In this he was correct, but in the mean time he was more or less land-poor.  To a friend in 1763 he wrote that the stocking and repairing of his plantations “and other matters ... swallowed up before I well knew where I was, all the moneys I got by marriage, nay more, brought me in debt” In 1775, replying to a request for a loan, he declared that “so far am I from having L200 to lend ...  I would gladly borrow that sum myself for a few months.”  When offered land adjoining Mount Vernon for three thousand pounds in 1778, he could only reply that it was “a sum I have little chance, if I had inclination, to pay; & therefore would not engage it, as I am resolved not to incumber myself with Debt.”  In 1782, to secure a much desired tract he was forced to borrow two thousand pounds York currency at the rate of seven per cent.

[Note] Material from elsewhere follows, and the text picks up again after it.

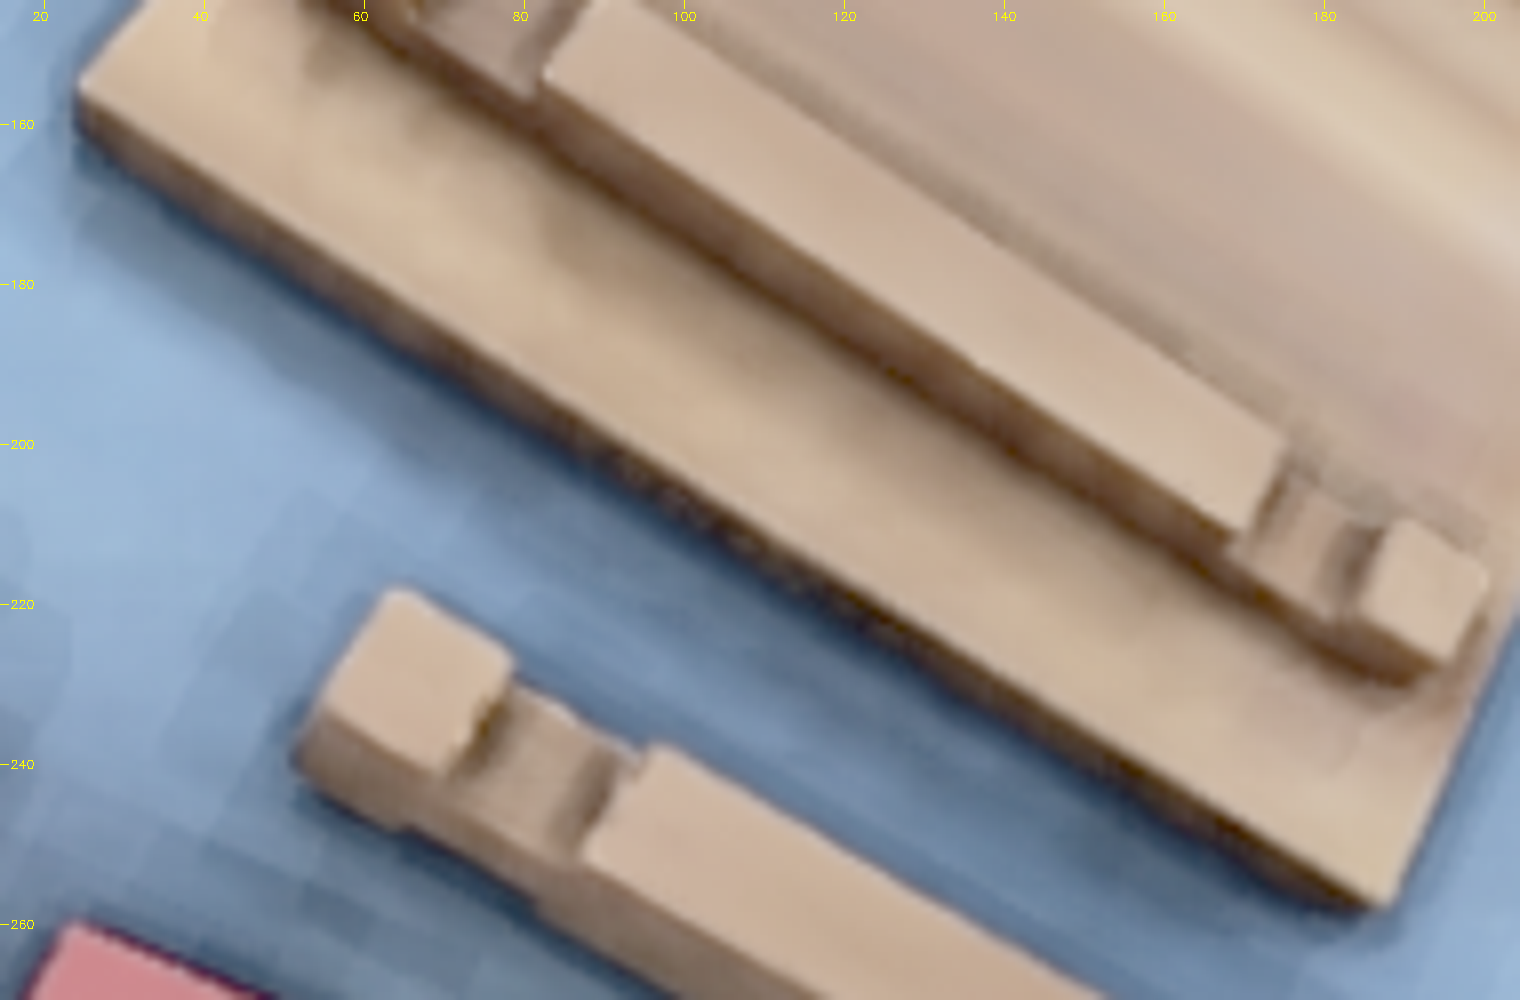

In 1788, “the total loss of my crop last year by the drought” “with necessary demands for cash” “have caused me much perplexity and given me more uneasiness than I ever experienced before from want of money,” and a year later, just before setting out to be inaugurated, he tried to borrow five hundred pounds “to discharge what I owe” and to pay the expenses of the journey to New York, but was “unable to obtain more than half of it, (though it was not much I required), and this at an advanced interest with other rigid conditions,” though at this time “could I get in one fourth part of what is due me on Bonds” “without the intervention of suits” there would have been ample funds.  In 1795 the President said, “my friends entertain a very erroneous idea of my particular resources, when they set me down for a money lender, or one who (now) has a command of it.  You may believe me when I assert that the bonds which were due to me before the Revolution, were discharged during the progress of it—­with a few exceptions in depreciated paper (in some instances as low as a shilling in the pound).  That such has been the management of the Estate, for many years past, especially since my absence from home, now six years, as scarcely to support itself.  That my public allowance (whatever the world may think of it) is inadequate to the expence of living in this City; to such an extravagant height has the necessaries as well as the conveniences of life arisen.  And, moreover that to keep myself out of debt; I have found it expedient now and then to sell Lands, or something else to effect this purpose.”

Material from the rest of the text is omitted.